You don’t have to venture too far afield into the realm of mindfulness to hear the words: Be here now. Echoes of Ram Dass’s seminal 1971 tome still reverberate within the walls of today’s yoga studios, self-help seminars, and air-conditioned Burning Man RVs. And when you plant yourself beneath your Tibetan prayer flags, find your sitz bones, and begin to emanate that vibey glow that gets turned on when one discusses complete and utter presence, we totally feel it, too, man. We get it. We’re here. Now. It’s so good, right?
But what about when your squirmy nine-month-old is howling and writhing in her dirty diaper and it takes every ounce of might to prevent this morning’s broken-down breakfast from getting over every surface in sight (including you)? Or what about when your potty-training toddler smears his own digested dinner all over everything in the crib (including him)? Are you here? Now? Or is it more, “For the love of Ganesh, will somebody please, please get me anywhere BUT the here and now?”
Taking this tenet of mindfulness off the mat and into the minefield of motherhood is approximately 108 times harder than sticking a one-armed handstand. Approximately.
I will confess that I didn’t know what living in the moment really meant at its core until I had kids, who at their core, hearken all the mindfulness of wild raccoons. Rabid, wild, sleepless, hunger-striking raccoons. (Except for the fact that wild raccoons would actually finish the quinoa and organic vegetable medley it took you 30 minutes to make.)
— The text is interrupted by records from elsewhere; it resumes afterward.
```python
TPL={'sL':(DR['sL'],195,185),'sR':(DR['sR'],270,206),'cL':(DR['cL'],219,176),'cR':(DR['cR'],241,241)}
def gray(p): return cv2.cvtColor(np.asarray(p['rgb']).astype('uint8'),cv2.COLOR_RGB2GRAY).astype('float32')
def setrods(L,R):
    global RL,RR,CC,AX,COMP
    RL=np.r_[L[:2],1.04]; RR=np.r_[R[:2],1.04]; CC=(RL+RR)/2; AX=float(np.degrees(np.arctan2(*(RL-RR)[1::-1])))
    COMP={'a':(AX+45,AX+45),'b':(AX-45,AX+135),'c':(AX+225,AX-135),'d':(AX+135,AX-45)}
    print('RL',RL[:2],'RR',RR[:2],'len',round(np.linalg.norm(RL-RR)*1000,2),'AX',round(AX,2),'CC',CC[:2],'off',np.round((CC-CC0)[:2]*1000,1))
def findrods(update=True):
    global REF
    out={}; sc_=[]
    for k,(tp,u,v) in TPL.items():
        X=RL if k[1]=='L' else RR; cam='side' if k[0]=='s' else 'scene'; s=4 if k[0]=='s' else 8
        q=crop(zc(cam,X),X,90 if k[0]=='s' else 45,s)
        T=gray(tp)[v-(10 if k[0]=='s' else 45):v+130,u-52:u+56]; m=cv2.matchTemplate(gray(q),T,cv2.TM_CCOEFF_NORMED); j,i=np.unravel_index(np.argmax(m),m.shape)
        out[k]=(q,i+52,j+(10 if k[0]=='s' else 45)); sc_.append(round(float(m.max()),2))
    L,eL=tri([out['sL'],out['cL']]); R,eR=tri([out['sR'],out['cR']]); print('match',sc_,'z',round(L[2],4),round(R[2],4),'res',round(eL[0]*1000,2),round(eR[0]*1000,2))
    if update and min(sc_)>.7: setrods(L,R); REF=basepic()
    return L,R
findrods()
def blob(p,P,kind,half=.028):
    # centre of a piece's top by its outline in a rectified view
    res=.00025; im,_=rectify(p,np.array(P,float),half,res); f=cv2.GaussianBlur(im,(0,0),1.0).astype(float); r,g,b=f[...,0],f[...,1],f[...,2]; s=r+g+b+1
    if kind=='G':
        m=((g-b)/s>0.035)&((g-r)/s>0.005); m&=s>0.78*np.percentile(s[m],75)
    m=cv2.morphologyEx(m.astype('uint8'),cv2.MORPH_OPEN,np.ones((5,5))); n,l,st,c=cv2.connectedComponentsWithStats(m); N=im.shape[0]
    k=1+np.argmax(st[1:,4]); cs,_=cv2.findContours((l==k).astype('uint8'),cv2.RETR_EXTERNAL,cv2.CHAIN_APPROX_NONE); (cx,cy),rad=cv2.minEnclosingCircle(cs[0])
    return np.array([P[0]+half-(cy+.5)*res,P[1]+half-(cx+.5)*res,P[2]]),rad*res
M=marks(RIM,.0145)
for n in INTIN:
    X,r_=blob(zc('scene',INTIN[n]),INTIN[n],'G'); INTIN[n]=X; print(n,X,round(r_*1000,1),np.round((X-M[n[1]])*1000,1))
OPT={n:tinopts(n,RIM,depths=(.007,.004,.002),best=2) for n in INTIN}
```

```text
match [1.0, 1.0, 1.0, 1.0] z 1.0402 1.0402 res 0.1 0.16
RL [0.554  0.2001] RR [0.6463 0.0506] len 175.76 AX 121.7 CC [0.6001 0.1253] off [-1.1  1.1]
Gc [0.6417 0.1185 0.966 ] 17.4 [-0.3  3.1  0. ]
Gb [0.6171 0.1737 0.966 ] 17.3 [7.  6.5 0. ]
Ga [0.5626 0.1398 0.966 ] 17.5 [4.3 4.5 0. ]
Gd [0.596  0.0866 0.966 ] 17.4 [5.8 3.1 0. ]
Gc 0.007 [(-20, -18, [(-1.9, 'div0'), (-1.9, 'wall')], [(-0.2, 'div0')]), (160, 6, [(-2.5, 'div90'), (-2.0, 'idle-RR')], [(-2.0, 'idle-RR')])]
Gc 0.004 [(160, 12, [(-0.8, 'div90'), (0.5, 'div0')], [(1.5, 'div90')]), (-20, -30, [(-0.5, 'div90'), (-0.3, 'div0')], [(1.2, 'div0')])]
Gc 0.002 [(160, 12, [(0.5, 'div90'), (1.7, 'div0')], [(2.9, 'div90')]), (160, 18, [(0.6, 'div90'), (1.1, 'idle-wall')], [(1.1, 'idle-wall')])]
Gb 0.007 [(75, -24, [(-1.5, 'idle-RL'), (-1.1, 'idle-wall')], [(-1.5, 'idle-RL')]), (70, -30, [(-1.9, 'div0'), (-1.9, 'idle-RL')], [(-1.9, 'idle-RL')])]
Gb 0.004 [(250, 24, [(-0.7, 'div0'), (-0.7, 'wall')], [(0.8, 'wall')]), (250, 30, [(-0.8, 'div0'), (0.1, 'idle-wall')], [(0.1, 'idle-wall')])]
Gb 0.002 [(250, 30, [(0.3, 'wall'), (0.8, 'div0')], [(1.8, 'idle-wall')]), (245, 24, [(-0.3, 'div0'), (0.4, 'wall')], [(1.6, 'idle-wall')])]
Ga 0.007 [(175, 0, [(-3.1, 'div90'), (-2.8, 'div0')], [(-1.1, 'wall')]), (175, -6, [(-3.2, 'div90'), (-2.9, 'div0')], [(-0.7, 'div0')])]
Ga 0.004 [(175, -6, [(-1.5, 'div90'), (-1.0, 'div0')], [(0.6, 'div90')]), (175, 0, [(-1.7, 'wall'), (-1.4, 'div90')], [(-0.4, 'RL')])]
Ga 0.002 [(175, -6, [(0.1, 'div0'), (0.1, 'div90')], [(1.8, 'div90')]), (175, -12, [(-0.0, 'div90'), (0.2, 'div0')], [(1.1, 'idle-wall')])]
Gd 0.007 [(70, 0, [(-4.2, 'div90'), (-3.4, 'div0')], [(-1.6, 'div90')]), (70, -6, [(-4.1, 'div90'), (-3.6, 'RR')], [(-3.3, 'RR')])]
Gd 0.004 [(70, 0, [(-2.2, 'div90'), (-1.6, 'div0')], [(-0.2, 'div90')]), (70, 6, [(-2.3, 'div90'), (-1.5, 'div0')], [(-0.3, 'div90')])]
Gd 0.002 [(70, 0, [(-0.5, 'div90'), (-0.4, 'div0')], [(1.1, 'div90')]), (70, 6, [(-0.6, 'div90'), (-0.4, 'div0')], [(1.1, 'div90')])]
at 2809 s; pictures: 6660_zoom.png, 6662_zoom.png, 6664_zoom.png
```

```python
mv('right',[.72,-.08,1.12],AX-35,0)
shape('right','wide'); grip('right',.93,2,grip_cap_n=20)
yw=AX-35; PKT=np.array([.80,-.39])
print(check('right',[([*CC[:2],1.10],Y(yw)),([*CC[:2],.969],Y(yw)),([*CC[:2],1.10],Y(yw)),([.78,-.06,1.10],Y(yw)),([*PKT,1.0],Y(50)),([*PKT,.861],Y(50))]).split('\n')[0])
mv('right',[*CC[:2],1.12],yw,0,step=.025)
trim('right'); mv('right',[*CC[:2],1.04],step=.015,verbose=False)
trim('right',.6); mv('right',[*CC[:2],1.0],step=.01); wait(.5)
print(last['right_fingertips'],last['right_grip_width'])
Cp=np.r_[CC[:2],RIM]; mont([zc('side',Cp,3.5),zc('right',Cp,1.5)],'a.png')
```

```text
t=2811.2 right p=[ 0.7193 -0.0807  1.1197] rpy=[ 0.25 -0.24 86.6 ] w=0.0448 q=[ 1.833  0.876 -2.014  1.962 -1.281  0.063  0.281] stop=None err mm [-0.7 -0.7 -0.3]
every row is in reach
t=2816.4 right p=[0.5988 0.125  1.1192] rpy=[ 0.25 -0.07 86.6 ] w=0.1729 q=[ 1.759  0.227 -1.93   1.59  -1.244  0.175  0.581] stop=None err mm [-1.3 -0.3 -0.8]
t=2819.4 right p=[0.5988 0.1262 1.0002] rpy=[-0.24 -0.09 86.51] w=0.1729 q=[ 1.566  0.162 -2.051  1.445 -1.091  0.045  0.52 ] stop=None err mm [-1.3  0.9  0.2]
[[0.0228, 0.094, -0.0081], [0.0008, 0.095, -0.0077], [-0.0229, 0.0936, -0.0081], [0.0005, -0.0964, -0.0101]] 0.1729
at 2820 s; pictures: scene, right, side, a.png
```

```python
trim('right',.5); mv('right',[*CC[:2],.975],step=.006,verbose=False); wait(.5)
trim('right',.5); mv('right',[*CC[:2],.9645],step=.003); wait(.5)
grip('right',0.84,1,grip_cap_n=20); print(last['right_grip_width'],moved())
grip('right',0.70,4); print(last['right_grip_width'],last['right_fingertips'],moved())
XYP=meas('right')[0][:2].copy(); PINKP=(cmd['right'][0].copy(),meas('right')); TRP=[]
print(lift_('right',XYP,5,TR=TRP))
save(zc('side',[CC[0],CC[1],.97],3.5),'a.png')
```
Sure, every day post-childbirth for me had been an exercise in living in the present, insofar as I couldn’t look beyond the actual moment unfolding before me since I was always responding to the ever-changing needs and mercurial whims of a baby. It was like being in quicksand, but with less sand and more poop. Like treading water, but with less water, and more poop. Like being on a treadmill, but err, less…treads… Well, you get the point.
But the “presence” penny truly dropped for me on a cold January night as I was rocking my colicky baby in a used glider someone had told me I needed in order to get my baby to sleep. (Side note: They are usually wrong, when it comes to your kids.)
As I tuned out the crankles and turned up my shushing, I totally left the “now” of that wintery night. I was definitely crawling out an “anywhere but here and now” escape hatch, so fervently that I might well have called it Transcendental Abdication. But when my attention returned to that cold corner of the bedroom, I was taken aback to see that my sorrowful babe had stopped crying. I hadn’t even noticed when he had stopped. The little bundle in my arms was now a beautiful, sleeping, peaceful boy. My heart melted and hope sprung eternal. An unfamiliar but confident voice in my head said, “You see? Don’t despair. At any given moment, sleep might be right around the corner.”
This one moment crystallized every hackneyed saying I’d ever been offered on being present: Be with each moment, good or bad, because this, too, shall pass.
After that cold night I began to apply my realization to all the short, sharp pains of motherhood. Teething. Terrible twos. Stomach flu that shows you precisely how much fluid a human body can expel. Through it all my mantra now was: Don’t despair. [Fill in the blank] could be right around the corner.
(Confession: That blank was filled with “a big glass of white wine” more often than once.)
As such, instead of feeling trapped in the here and now by becoming fettered to a precise moment, I had finally understood the inherent freedom in it: That each and every moment coming down the pipe could be a totally different experience, and that grasping too firmly to any one fleeting reality was self-defeating.
It’s the lesson that would probably be the opening track on the Buddha’s ‘Greatest Hits’ album; non-grasping, non-attachment, non-clinging. You may have encountered it in the yamas of the Yoga Sutras as Aparigraha. Or maybe you’re heady and know every word to George Harrison’s triple album “All Things Must Pass.” It’s easy to grasp, at least on paper. But applying it to the trials and tribulations of life with my wild raccoons suddenly made it so much more potent, palpable, and frankly, practical for me.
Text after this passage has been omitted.